Relics incorporates organically elements of art-rock, noise, and drone into its intense and wild free-improvisations. Hautzinger’s fast, staccato-like phrasings are at the center of the opening, title-piece and soar above the distorted storm of Fennesz and Yoshihide guitar and the percolating pulse of Ex and Buck. Buck builds a massive pulse on the following, the raging and chaotic“Arbre”, with only Hautzinger attempting to inject a coherent narrative into this tensed piece.

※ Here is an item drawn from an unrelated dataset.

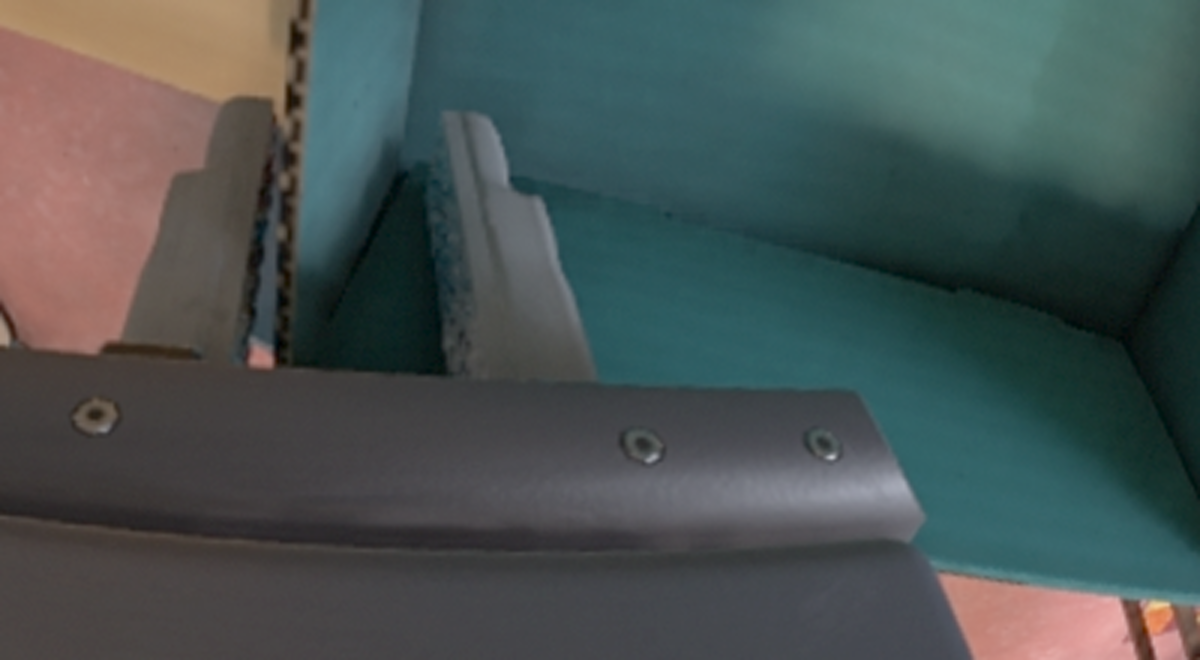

Hautzinger’s whispering quiet breaths set the tone to the enigmatic, nuanced drone of “Icon”. The following “Fanfare” intensifies slowly the subtle, sound-oriented interplay of “Icon” and creates a dense palette of thorny, nervous sounds, anticipating an apocalyptic climax, but Hautzinger opts for a peaceful conclusion. “Dogman” delivers the promised, cathartic climax with a magnificent, cosmic meltdown of Haitzinger extended breathing techniques, Fennesz and Yoshihide’s tortured guitar lines, and Ex and Buck wild pulse. This performance ends with the haunting, cinematic drone of “Taimn”, with some lyrical overtones of Hautzinger’s trumpet and Buck’s percussive work, soon to be veiled a dense wall of noisy sounds of the Regenorchester XII.


Duthoit / Hamann / Hautzinger,/ Johnson / Pultz Melbye / Walters - Evolve (SoundOut, 2020) ****

Evolve suggests another, but a completely different approach for free-improvisation. The ad-hoc quintet of Hauztinger, his partner, French vocal artist-clarinet player Isabelle Duthoit, Danish, Berlin-based double bass player Adam Pultz Melbye, and Australian, Berlin-based cellist Judith Hamann, and fellow Australian guitarist Ren Walters and sax player Richard Johnson, was recorded during the SoundOut festival in Canberra, Australia in February 2018. Evolve documents the first-ever performance of this sextet, and the many ways its interplay evolves, shifts, and grows into intersubjective beauty.

This four-part performance develops organically, in a free-associative manner while offering its own, fragile, transient logic. Hautzinger and Duthoit begin this performance with an intimate duet of bubbling breaths and urgent, suggestive whispers and wordless utterances, setting the tone for the haunting, minimalist first part of this set. Walters, Hamman, and Johnson intensify methodically this kind of reserved, minimalist commotion on the second part and the whole sextet acts as a tight and wild yet democratic sonic entity on the third part, stressing the mysterious incantations of Duthoit. The performance reaches its climax on the last, fourth part, an inventive and poetic, conversational interplay, highlighting the immediate affinity, the strong and totally individual voices, the patient, chamber interplay, and the wide-open sonic horizons.